Summary Biography of Ron Unz

Unz-photoA theoretical physics by training, Mr. Unz serves as founder and chairman of, a content-archiving website providing free access to many hundreds of thousands of articles from prominent periodicals of the last hundred and fifty years.  He also served as publisher of The American Conservative, a small opinion magazine, from 2006 to 2013 and had previously served as chairman of Wall Street Analytics, Inc., a financial services software company which he founded in New York City in 1987.  He holds undergraduate and graduate degrees from Harvard University, Cambridge University, and Stanford University, and is a past first-place winner in the Intel/Westinghouse Science Talent Search.  He was born in Los Angeles in 1961.

He has long been deeply interested in public policy issues, and his writings on issues of immigration, race, ethnicity, and social policy have appeared in The New York Times, The Wall Street Journal, Commentary, The Nation, and numerous other publications.

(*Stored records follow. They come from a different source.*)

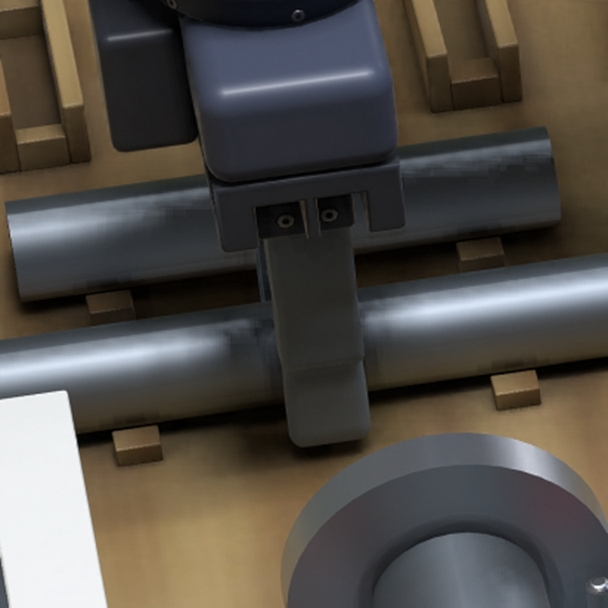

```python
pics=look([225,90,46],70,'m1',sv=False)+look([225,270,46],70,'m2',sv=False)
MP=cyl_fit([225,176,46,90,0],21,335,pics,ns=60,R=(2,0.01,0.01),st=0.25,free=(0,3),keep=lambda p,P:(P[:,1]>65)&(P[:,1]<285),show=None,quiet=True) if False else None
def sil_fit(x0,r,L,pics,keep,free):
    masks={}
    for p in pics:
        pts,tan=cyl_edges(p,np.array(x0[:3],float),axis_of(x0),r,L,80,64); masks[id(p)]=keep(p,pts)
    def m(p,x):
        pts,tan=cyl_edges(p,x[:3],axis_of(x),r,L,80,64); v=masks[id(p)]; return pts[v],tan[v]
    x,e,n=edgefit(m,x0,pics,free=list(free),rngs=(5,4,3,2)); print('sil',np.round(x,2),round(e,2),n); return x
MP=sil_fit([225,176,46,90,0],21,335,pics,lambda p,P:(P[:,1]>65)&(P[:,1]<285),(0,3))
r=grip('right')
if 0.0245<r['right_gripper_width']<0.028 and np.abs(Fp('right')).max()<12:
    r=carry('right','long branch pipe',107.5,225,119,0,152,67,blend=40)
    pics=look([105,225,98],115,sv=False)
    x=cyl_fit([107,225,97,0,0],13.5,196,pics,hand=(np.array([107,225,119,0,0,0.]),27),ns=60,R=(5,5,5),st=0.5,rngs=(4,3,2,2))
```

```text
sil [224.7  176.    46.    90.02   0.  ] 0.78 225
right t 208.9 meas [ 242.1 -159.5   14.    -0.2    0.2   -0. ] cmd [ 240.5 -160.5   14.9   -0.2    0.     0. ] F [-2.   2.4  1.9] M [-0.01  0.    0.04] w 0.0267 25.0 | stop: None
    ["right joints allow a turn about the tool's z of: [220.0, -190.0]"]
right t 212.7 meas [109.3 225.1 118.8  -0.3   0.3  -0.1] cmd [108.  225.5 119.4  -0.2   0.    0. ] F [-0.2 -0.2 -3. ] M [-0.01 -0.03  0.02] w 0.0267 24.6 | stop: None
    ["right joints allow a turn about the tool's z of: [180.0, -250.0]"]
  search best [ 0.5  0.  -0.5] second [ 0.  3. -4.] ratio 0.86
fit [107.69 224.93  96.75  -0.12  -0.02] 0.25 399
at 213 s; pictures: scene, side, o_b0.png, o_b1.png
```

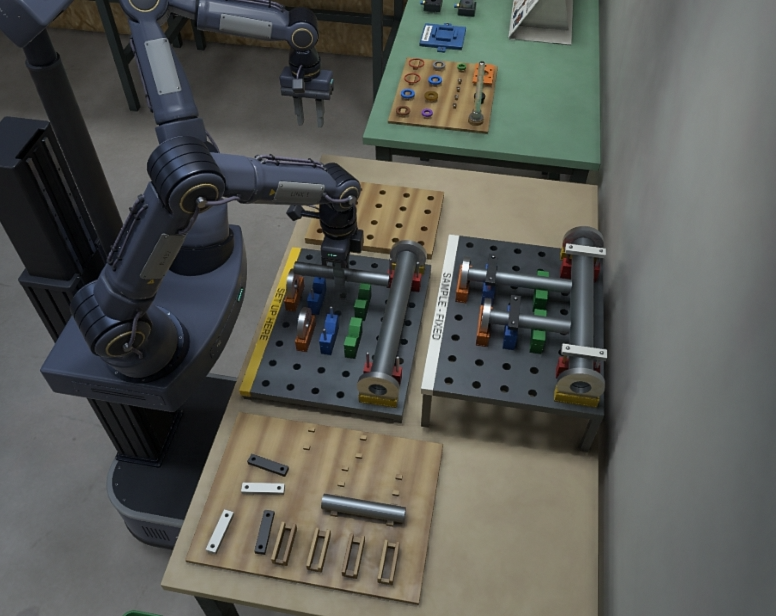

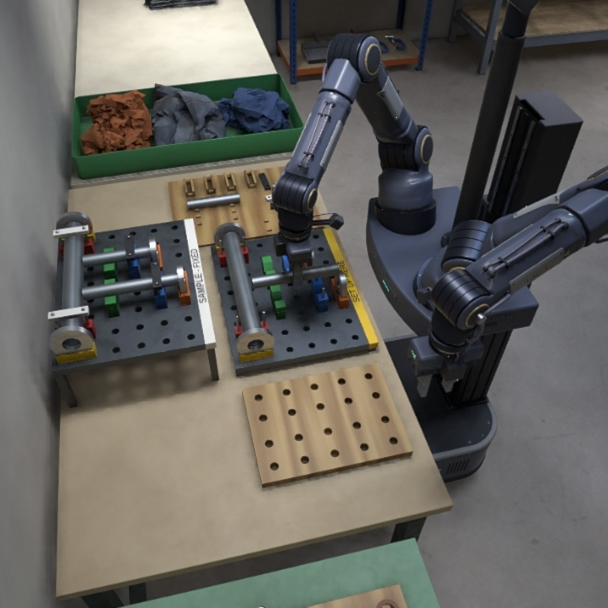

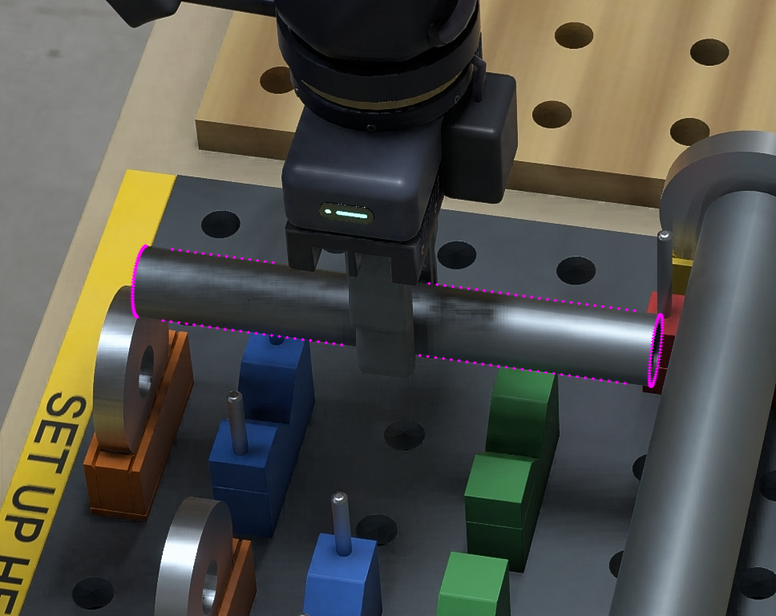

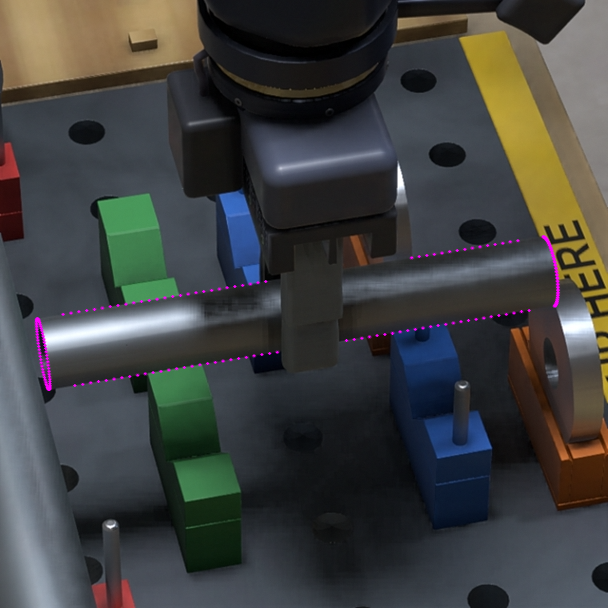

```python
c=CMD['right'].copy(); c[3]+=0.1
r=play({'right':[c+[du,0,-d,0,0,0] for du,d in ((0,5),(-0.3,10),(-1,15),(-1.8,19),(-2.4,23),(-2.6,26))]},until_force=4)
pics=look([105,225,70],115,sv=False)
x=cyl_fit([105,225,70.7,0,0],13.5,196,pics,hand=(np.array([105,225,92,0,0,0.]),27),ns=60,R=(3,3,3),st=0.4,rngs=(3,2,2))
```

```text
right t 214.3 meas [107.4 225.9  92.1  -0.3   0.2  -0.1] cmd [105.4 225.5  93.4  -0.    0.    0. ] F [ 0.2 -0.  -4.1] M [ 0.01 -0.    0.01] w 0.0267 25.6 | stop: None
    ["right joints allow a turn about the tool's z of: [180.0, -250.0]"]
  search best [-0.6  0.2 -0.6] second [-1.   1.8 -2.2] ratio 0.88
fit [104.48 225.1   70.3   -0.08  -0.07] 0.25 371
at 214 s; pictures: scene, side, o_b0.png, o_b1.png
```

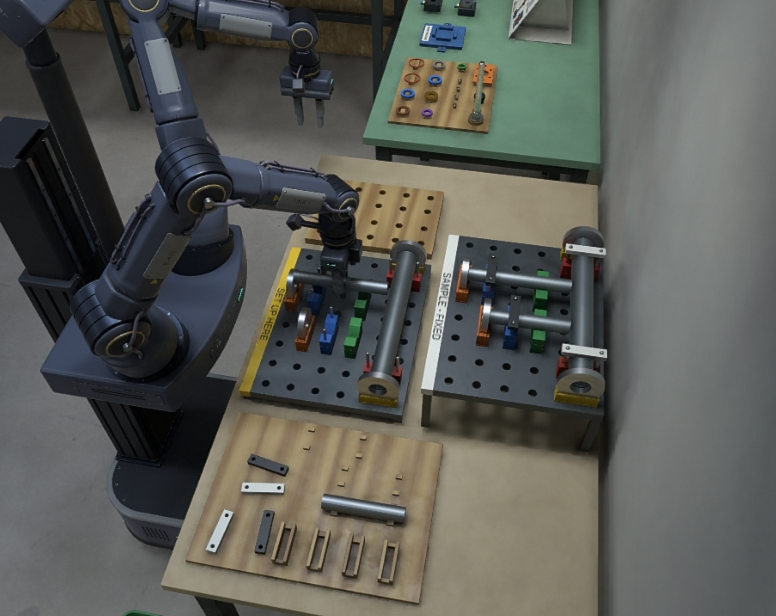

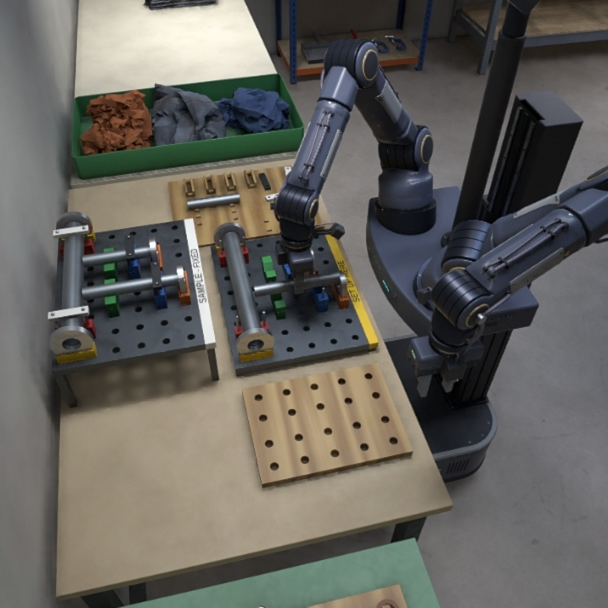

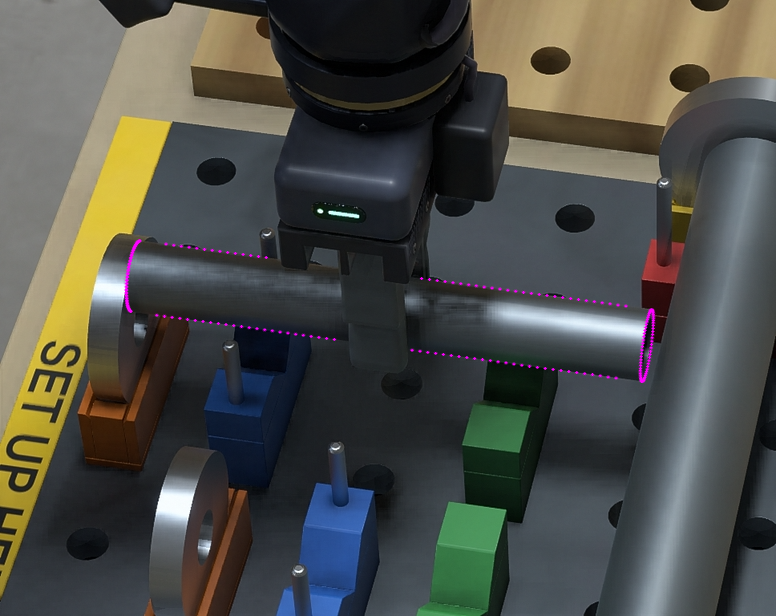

In 1994, he launched a surprise Republican primary challenge to incumbent Gov. Pete Wilson of California, running on a conservative, pro-immigrant platform against the prevailing political sentiment, and received 34% of the vote.  Later that year, he campaigned as a leading opponent of Prop. 187, the anti-immigration initiative, and was a top featured speaker at a 70,000 person pro-immigrant march in Los Angeles, the largest political rally in California history to that date.

In 1997, Mr. Unz began his “English for the Children” initiative campaign to dismantle bilingual education in California.  He drafted Prop. 227 and led the campaign to qualify and pass the measure, culminating in a landslide 61% victory in June 1998, effectively eliminating over one-third of America’s bilingual programs.  Within less than three years of the new English immersion curriculum, the mean percentile test scores of over a million immigrant students in California rose by an average of 70%.  He later organized and led similar initiative campaigns in other states, winning with 63% in the 2000 Arizona vote and a remarkable 68% in the 2002 Massachusetts vote without spending a single dollar on advertising.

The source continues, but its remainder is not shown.